マイクロソフトはゲーム事業の発表会を開いた(9日、米ロサンゼルス)

【ロサンゼルス=佐藤浩実、川崎なつ美】世界最大規模のゲームの祭典「E3」ウィークが始まった。例年との大きな違いは、米グーグルや米アップルといったIT(情報技術)の巨人が相次ぎゲームに注力する姿勢を示し始めていることだ。業界が激変する兆しを見せるなか、E3の主役である既存のゲーム会社がどんな施策を打ち出すかに注目が集まる。

E3の開幕に先立つ9日には、ゲーム専用機「Xbox」で知られる米マイクロソフトが発表会を開いた。Xboxの次世代機を2020年の秋か冬に投入することを表明。半導体メーカーのアドバンスト・マイクロ・デバイス(AMD)と組み、描画性能やシューティングゲームなどでの反応速度を大幅に高める。北米以外の販売地域は未定だ。

グーグルの参入で関心が高まるクラウドを活用したゲームのストリーミング配信も、マイクロソフトはE3の期間中に参加者が体験できるようにし、10月から北米で試験配信する。

今秋からはXboxをデータセンターのように活用し、家族がテレビを見ているときなどに隣の部屋のパソコンやタブレット端末などにゲームを配信して遊べる機能も追加する。
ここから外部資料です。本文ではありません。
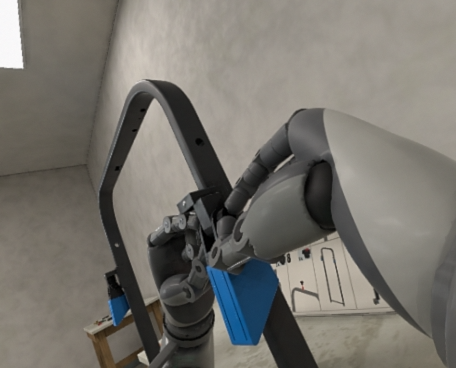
このほか、100作品以上のゲームが遊び放題になる「Xboxゲームパス」の対象を、専用機だけでなくパソコンにも拡大することも表明。価格は月9.99ドルで、米国では同日から提供を始めた。専用機とパソコンの両方でゲームが遊び放題になるプランも、月14.99ドルで用意する。

現状、日本では遊び放題サービスを提供していないが、日本法人の担当者は「時期は未定だが日本でのサービス開始も計画している」と明かした。

ゲーム担当のフィル・スペンサー副社長は「いまや20億人以上がゲームを遊び、いつでもどこででも楽しまれている」と説明。ゲーム産業の裾野が広がっており、専用機とストリーミング配信の両方に力を入れることを強調した。

E3は11日から13日まで開催し、ゲーム機やソフトを手がける約200社が集まる。2018年の来場者数は6万9200人。今年は「プレイステーション」を手がけるソニーが出展を見送る一方で、動画配信大手の米ネットフリックスが初の参加を決めた。

今年は米国や韓国の一部地域で高速通信規格「5G」の商用利用が始まり、あらゆる場所でゲームを楽しむためインフラ整備も徐々に進む見通しだ。IT大手がゲームに注目し始めた背景にも5Gがある。

今年のE3ウィークは従来以上に、ゲームや遊びの未来を占う1週間になりそうだ。